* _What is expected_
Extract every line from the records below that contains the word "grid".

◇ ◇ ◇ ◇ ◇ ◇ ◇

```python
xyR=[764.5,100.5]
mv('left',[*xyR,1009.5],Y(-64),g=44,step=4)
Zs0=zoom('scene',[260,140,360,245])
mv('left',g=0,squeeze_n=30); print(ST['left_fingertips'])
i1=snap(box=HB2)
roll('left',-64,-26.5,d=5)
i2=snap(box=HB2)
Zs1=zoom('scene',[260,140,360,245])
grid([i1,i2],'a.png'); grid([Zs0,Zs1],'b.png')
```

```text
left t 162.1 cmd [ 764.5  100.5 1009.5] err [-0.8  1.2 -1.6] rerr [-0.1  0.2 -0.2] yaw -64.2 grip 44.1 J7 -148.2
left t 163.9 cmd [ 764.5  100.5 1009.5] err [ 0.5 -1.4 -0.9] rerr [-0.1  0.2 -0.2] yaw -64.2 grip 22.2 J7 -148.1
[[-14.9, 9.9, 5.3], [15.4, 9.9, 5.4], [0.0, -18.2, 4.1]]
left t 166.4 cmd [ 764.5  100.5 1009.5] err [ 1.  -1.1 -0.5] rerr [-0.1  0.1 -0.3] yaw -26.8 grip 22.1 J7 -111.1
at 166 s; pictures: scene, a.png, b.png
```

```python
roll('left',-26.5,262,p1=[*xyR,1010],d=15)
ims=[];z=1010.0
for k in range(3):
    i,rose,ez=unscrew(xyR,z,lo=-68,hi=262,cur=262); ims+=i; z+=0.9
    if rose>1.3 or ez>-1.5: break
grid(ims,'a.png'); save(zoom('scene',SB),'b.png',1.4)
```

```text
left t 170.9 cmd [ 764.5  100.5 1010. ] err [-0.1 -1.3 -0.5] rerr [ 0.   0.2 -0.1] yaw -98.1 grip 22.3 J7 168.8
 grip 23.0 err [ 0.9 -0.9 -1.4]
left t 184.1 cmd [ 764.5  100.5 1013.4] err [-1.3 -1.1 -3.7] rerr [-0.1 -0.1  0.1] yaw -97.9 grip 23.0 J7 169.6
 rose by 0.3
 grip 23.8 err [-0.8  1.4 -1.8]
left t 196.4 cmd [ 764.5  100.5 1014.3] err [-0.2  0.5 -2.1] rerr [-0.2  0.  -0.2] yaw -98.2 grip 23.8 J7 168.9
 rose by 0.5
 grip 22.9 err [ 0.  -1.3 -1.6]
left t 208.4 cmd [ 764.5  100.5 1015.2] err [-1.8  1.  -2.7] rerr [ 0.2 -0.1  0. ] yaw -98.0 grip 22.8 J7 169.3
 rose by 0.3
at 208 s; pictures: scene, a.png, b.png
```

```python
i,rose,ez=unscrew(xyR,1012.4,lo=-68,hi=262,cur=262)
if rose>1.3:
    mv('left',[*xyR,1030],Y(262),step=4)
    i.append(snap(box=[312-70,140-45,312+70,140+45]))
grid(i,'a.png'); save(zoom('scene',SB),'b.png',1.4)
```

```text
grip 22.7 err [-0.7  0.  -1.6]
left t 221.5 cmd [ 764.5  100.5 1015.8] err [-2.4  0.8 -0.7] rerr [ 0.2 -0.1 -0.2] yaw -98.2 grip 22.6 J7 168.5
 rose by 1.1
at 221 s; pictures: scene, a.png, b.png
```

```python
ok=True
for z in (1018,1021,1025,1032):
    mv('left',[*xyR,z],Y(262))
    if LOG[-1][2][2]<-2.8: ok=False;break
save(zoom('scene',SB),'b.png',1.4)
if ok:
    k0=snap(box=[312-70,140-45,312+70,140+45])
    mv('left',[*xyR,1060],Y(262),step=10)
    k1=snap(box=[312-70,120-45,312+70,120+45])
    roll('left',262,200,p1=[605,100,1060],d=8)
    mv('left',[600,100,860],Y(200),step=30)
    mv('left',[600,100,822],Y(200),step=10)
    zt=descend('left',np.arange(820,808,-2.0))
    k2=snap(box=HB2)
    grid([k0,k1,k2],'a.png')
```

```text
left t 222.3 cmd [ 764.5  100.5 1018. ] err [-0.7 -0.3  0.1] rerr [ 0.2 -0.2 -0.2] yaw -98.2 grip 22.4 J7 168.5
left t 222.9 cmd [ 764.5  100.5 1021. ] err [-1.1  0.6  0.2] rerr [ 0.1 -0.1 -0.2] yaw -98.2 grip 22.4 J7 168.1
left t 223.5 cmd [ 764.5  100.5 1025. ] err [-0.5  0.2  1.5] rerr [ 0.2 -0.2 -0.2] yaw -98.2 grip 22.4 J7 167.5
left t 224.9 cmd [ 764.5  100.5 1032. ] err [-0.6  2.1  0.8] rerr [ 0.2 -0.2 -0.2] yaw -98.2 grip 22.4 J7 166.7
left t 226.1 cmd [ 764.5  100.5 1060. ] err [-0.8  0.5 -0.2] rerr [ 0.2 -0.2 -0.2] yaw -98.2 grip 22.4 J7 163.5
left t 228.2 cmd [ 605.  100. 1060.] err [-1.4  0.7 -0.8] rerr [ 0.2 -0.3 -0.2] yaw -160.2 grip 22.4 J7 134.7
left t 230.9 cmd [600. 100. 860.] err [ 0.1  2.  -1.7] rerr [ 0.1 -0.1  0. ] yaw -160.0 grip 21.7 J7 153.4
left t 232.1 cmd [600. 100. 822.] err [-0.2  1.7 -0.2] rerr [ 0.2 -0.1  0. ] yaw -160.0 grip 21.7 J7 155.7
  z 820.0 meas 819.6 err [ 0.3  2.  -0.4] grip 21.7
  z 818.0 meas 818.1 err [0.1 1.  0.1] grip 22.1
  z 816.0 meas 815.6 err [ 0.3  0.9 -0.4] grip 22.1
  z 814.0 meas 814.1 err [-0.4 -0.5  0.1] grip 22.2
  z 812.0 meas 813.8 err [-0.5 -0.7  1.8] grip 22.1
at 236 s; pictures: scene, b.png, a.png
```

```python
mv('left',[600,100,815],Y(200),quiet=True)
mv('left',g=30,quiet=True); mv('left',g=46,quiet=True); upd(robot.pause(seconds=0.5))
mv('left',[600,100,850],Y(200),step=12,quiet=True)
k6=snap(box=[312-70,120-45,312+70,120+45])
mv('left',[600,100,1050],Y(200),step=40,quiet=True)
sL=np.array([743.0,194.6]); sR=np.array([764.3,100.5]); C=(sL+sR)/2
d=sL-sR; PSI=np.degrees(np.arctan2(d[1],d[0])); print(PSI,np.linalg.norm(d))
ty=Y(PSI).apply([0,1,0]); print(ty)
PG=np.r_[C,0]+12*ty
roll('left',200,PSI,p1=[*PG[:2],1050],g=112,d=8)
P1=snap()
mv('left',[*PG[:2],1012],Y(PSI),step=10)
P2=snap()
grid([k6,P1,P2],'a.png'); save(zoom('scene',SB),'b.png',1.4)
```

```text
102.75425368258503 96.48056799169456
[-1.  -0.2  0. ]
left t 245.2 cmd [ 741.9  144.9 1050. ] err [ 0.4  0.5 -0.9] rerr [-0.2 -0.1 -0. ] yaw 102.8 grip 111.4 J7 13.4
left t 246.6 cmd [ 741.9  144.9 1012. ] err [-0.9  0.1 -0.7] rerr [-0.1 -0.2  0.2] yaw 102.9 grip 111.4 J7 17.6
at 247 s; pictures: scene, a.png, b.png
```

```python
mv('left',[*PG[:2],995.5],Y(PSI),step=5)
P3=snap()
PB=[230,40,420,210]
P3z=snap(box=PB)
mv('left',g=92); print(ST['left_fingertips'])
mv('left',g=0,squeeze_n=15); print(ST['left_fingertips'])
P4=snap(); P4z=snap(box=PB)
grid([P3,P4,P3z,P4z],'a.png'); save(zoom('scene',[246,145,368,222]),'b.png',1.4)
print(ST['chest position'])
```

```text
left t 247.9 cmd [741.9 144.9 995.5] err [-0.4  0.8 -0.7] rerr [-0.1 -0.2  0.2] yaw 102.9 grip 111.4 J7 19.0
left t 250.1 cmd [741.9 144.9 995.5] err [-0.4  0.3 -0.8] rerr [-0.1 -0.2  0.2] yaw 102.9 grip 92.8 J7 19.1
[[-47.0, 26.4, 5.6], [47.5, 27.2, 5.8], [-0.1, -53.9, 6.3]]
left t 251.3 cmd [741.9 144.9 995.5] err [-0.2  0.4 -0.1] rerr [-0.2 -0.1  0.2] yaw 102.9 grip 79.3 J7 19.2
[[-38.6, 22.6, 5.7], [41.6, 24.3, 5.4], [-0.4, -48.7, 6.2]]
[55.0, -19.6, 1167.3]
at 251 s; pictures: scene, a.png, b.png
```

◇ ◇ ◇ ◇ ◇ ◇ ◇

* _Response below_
grid([i1,i2],'a.png'); grid([Zs0,Zs1],'b.png')
grid(ims,'a.png'); save(zoom('scene',SB),'b.png',1.4)
grid(i,'a.png'); save(zoom('scene',SB),'b.png',1.4)
    grid([k0,k1,k2],'a.png')
grid([k6,P1,P2],'a.png'); save(zoom('scene',SB),'b.png',1.4)
grid([P3,P4,P3z,P4z],'a.png'); save(zoom('scene',[246,145,368,222]),'b.png',1.4)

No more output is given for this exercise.